While the WTA’s presence in Washington isn’t guaranteed beyond this summer, Ein said it’s the goal of the Citi Open to create a long-term partnership.

“We’re committed to having this be a full combined event long into the future,” he said. “We have a great solution for this summer but we’re already working on the long-term situation.”

With the expansion of the Citi Open to include the WTA tournament, the entire event will consist of nearly 50% more matches. To accommodate the increased volume, daytime sessions are expected to begin at noon — two hours earlier than at last year’s ATP-only event.

“There’s going to be almost double the amount of matches, so it’s a real boom to fans because there’s more content and there’s more great players,” Ein said.

Player fields for both the men’s and women’s tournaments will be released in the coming weeks. Last year’s Citi Open set attendance records in Rock Creek Park with former world No.1 and 21-time Grand Slam champion Rafael Nadal among the headliners.

Ein anticipates a strong turnout for this year’s WTA field as well.

“Our city has embraced women’s tennis, frankly since we brought World Team Tennis here in 2008,” said Ein, who also owns the WTT’s Washington Kastles.

“The players love coming here. It’s the perfect stop. For many of the Europeans, with the next stop on the Tour being in Canada, it’s a great way to get back to [North America]. And they love playing here in front of our fans. They love the event, they love the stadium. I know we’re going to have an exceptional field.”
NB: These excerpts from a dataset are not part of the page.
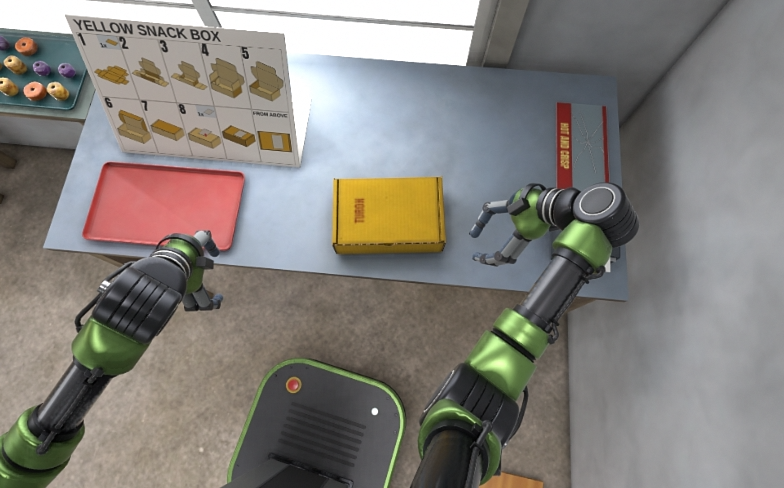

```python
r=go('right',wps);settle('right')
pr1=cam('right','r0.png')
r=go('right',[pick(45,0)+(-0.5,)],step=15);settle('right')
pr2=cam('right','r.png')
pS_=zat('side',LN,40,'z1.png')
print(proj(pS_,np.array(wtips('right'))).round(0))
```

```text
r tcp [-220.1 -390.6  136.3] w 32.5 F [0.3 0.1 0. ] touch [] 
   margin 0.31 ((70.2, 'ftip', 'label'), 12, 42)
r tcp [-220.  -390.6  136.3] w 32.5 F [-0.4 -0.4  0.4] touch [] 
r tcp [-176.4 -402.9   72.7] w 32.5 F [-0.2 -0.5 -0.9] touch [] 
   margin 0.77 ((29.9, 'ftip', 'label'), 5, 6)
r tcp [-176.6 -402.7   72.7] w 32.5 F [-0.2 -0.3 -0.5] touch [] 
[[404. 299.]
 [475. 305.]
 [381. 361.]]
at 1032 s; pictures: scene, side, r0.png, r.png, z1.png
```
Past WTA tournaments at the Citi Open have served as a springboard of sorts for some of the game’s best players. Americans Sloane Stephens (2015) and Jessica Pegula (2019) both earned their maiden WTA titles in Washington, while 2019 U.S. Open champion Bianca Andreescu secured her first career WTA match win in D.C. in 2017.

Teenagers Coco Gauff and Caty McNally also partnered in 2019 for their first career doubles title.

“That’s one of the great things about the event,” said Ein, “is you get to see a lot of great players who are already great and then you see some younger players who will become great.”